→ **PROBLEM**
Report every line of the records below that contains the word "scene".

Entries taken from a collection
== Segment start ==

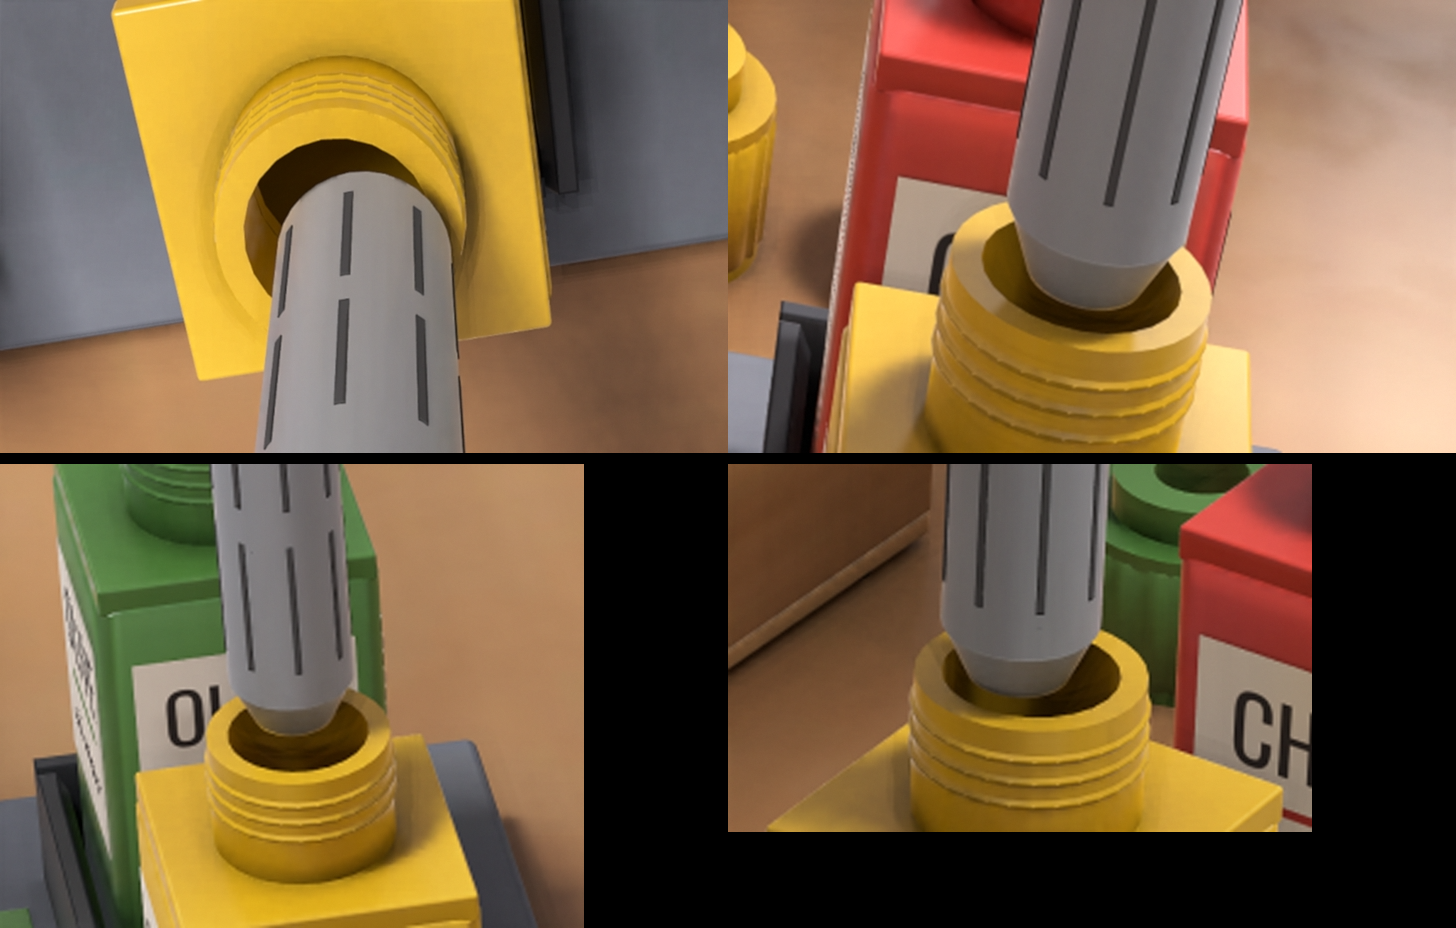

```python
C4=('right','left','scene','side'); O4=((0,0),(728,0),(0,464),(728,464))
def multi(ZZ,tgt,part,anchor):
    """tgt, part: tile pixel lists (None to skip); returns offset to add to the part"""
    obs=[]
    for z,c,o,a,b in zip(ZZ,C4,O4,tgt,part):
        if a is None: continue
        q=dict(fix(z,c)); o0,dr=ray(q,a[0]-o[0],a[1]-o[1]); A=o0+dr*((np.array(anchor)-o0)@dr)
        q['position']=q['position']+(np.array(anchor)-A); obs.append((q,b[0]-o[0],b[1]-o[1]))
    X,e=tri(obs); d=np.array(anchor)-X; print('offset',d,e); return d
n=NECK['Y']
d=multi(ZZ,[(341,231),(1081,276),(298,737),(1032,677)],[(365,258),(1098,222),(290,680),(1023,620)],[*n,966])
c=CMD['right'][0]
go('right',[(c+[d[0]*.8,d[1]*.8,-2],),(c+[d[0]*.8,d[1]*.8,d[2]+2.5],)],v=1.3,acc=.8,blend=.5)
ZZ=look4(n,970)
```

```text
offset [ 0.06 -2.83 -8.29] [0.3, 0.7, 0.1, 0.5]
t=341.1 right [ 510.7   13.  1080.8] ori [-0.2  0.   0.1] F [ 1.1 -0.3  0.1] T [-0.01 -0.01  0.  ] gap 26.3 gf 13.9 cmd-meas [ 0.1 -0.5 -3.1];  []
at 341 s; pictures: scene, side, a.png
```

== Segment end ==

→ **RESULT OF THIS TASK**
C4=('right','left','scene','side'); O4=((0,0),(728,0),(0,464),(728,464))
at 341 s; pictures: scene, side, a.png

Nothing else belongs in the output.